Video Games and Creation Myths

A lot of very smart people have been quoted saying that they believe reality is a simulation. It’s an interesting thought. The logic goes that any sufficiently advanced culture, such as the one we are becoming, will develop the ability to simulate a world so complete that the creatures inside it have no idea they are living in a simulation. Basically a really realistic video game. And if that’s true, the odds that we are the first to reach that point are vanishingly small. Therefore, we are likely to be created by more advanced creatures, rather than being the first to reach that point. It’s a fun idea for science fiction writers, but there’s something else going on here, other a working theory about our world.

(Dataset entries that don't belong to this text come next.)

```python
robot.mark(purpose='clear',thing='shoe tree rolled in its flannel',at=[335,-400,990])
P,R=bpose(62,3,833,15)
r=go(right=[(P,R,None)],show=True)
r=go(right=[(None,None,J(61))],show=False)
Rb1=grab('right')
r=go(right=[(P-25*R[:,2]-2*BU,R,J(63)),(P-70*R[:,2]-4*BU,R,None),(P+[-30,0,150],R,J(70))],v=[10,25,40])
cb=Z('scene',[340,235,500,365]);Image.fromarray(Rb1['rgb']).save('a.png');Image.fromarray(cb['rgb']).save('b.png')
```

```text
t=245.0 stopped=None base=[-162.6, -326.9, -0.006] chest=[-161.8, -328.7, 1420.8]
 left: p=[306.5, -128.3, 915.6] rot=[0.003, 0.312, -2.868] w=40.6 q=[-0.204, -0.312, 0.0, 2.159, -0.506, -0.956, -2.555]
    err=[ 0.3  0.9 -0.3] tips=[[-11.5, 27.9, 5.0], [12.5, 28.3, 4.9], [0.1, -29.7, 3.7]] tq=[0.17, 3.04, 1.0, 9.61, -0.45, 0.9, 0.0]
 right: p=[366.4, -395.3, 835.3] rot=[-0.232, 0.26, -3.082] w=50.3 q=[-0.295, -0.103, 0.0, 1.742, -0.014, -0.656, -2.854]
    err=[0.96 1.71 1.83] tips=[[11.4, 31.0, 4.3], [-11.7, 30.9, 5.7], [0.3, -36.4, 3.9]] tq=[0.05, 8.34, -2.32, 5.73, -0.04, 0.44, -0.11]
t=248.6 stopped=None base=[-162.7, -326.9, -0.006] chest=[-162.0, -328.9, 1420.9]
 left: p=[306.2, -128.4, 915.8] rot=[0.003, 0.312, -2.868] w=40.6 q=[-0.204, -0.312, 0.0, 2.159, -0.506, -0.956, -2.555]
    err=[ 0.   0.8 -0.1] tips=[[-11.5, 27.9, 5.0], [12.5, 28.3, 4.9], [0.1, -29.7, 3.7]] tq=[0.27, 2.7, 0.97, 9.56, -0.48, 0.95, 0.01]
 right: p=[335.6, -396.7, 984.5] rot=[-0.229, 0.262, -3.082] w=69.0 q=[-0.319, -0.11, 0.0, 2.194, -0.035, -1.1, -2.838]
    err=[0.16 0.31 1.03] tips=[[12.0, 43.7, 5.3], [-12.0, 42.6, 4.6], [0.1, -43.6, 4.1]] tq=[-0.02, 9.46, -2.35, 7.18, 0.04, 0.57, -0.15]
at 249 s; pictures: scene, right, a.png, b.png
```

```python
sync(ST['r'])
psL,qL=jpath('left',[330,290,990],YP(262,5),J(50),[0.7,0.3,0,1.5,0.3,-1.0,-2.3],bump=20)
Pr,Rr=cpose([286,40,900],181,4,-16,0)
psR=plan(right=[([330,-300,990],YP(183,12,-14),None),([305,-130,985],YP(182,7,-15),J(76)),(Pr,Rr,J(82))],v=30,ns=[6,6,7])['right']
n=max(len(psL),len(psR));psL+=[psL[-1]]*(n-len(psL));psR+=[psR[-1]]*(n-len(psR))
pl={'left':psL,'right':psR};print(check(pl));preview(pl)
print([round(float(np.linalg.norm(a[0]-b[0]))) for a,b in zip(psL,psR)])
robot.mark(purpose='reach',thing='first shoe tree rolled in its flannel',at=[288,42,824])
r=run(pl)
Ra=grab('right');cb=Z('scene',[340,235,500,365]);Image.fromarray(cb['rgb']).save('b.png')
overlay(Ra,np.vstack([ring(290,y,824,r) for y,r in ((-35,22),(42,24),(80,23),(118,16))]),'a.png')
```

Creation myths are all over the place. If you grew up in the US, odds are good that you’ve heard the Christian story. God made Adam from clay, and then made his wife from one of his ribs. There are others. Some cultures believe that the world was hatched from a great egg. Or that the oceans are some great god’s tears. Or that the whole world is carried on the back of some animal. All these stories have something in common. They take something about the world that the author is familiar with and exaggerates it into something large enough to encompass the whole world. What has changed is the tools that authors have to work with. Ancient Romans didn’t have computers, therefore their world was created by people who built and grew things, much the same way they behaved. We have computers, therefore the world came from a computer.

Current ideas about how our world is a simulation are no different than creationist myths. The people telling these stories are the ones smart enough to observe our world and draw analogies big enough to encompass everything that has been or will ever be. Is our world really a simulation? No. Hard no. Well, I shouldn’t say that. It probably isn’t. But I mean probably here the same way I mean you probably won’t win the lottery, while being struck by lighting, during a plane crash, caused by a meteor strike. It could happen, but it probably won’t. The myths tell us far more about what our values are and where our focus is, rather than the way our world actually behaves.

One comment

  1. You’ve made an interesting point by reminding us the best minds of the times were the creators (or at least purveyors) of what we now refer to as ridiculous and patently false. The progression from ancient mythology to modern leaves little doubt that our notions of the universe will be seen as quaint attempts at best and moronic lies at worst, when viewed through the lens of future generations. Will we as a species ever know what’s going on and how, and why? It’s anybody’s guess, really.